At the recent World Climate Change Conference (COP29) in Baku, discussions highlighted not only the global climate aid fund but also new measures such as taxes on cryptocurrencies and the plastics industry aimed at addressing climate change, particularly in the Global South. The Global Solidarity Levies Task Force proposed that these taxes could generate approximately USD 41 billion annually. This initiative, steered by nations including France, Kenya, and Barbados, emphasizes creating an inclusive and equitable international system to support countries severely impacted by climate change. Prime Minister Mia Mottley of Barbados remarked on the potential of these levies, suggesting they could contribute to raising up to USD 690 billion yearly, especially with additional taxes on fossil fuel extraction and global financial operations. Mottley stated, “We must change the rules of the game, shock-proof vulnerable economies, and indeed, review debt sustainability while augmenting resources.” Regarding cryptocurrencies, the Global Solidarity Levies Task Force proposed implementing taxes on financial transactions involving Bitcoin and Tether, potentially permitting a collection of USD 15.8 to 323 billion annually, as per a report from the International Monetary Fund (IMF). The task force also suggested a tax on Bitcoin mining, which consumes substantial electricity, aiming for a levy of USD 0.045 per kilowatt hour, likely to generate around USD 5.2 billion annually. However, the inherent anonymity of cryptocurrencies presents challenges in tax collection, particularly in regions lacking regulatory oversight. Additionally, a tax on plastics has been proposed, suggesting a levy of 5 to 7 percent on the final price, referencing a potential annual revenue of USD 25 to 35 billion. This strategy would encourage a transition to environmentally sustainable practices by reducing the price gap between virgin and recycled plastics. Nevertheless, the task force’s broader goal is to transition climate finance from voluntary contributions to more systematic and equitable funding mechanisms. They also suggested a new 2 percent global minimum tax on billionaire wealth, a portion of which would be dedicated to support climate initiatives.

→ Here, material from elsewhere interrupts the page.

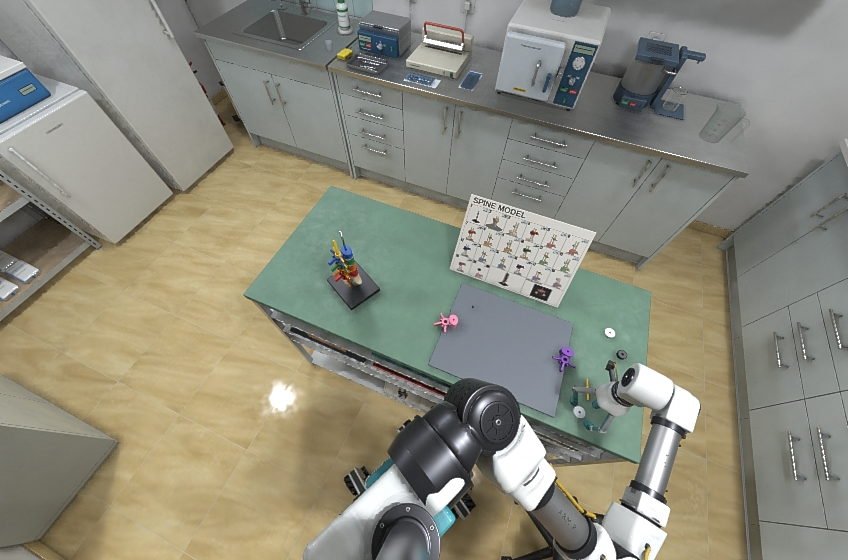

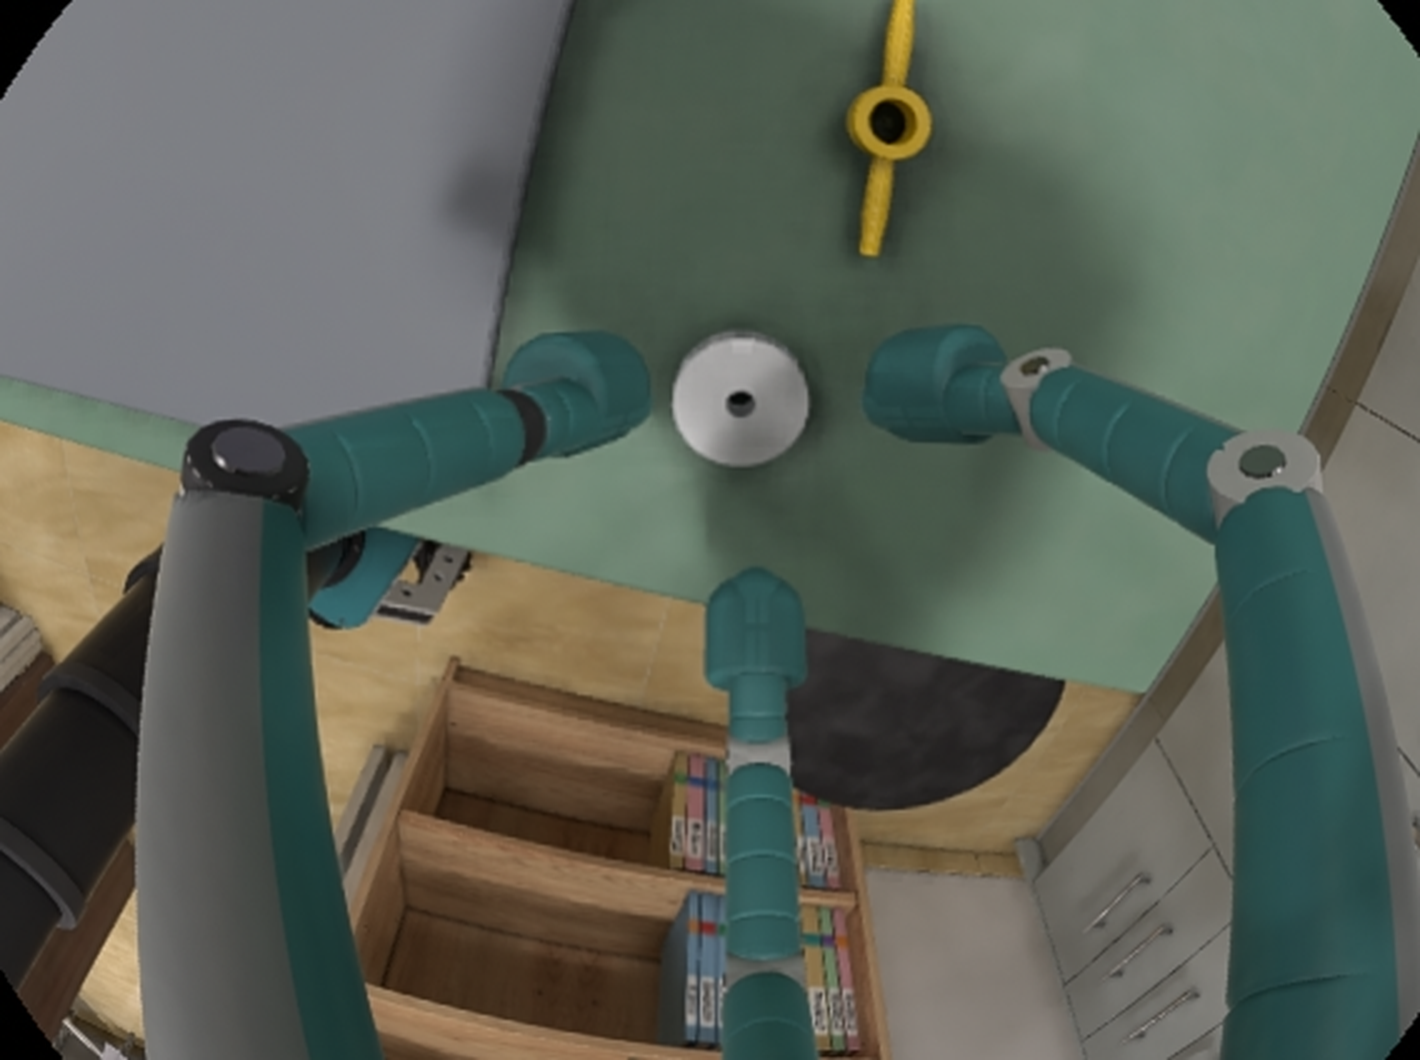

The discussion at COP29 focused on innovative financial mechanisms to combat climate change, particularly through taxation. The Global Solidarity Levies Task Force presented a framework to impose taxes on high-polluting sectors, notably cryptocurrencies and plastics, to generate substantial funding for climate solutions. This approach aims to support vulnerable economies and ensure that funding mechanisms for climate change are structured, fair, and impactful. By doing so, the task force hopes to alleviate the financial burden on developing nations and enhance global climate resilience.

The discussions at COP29 underscore the critical need for innovative financing mechanisms to bolster climate action, particularly in developing regions. The proposed taxes on cryptocurrencies and plastics represent a strategic approach to raise substantial funds, potentially amounting to USD 41 billion annually. These measures could facilitate a transition towards sustainable economic practices while ensuring that climate finance becomes a systematic and fair part of international efforts to combat climate change. The overarching goal is to create resilient mechanisms that equitably distribute resources to those most affected by the climate crisis.

Original Source: www.ipsnews.net

Fatima Khan has dedicated her career to reporting on global affairs and cultural issues. With a Master's degree in International Relations, she spent several years working as a foreign correspondent in various conflict zones. Fatima's thorough understanding of global dynamics and her personal experiences give her a unique perspective that resonates with readers. Her work is characterized by a deep sense of empathy and an unwavering commitment to factual reporting.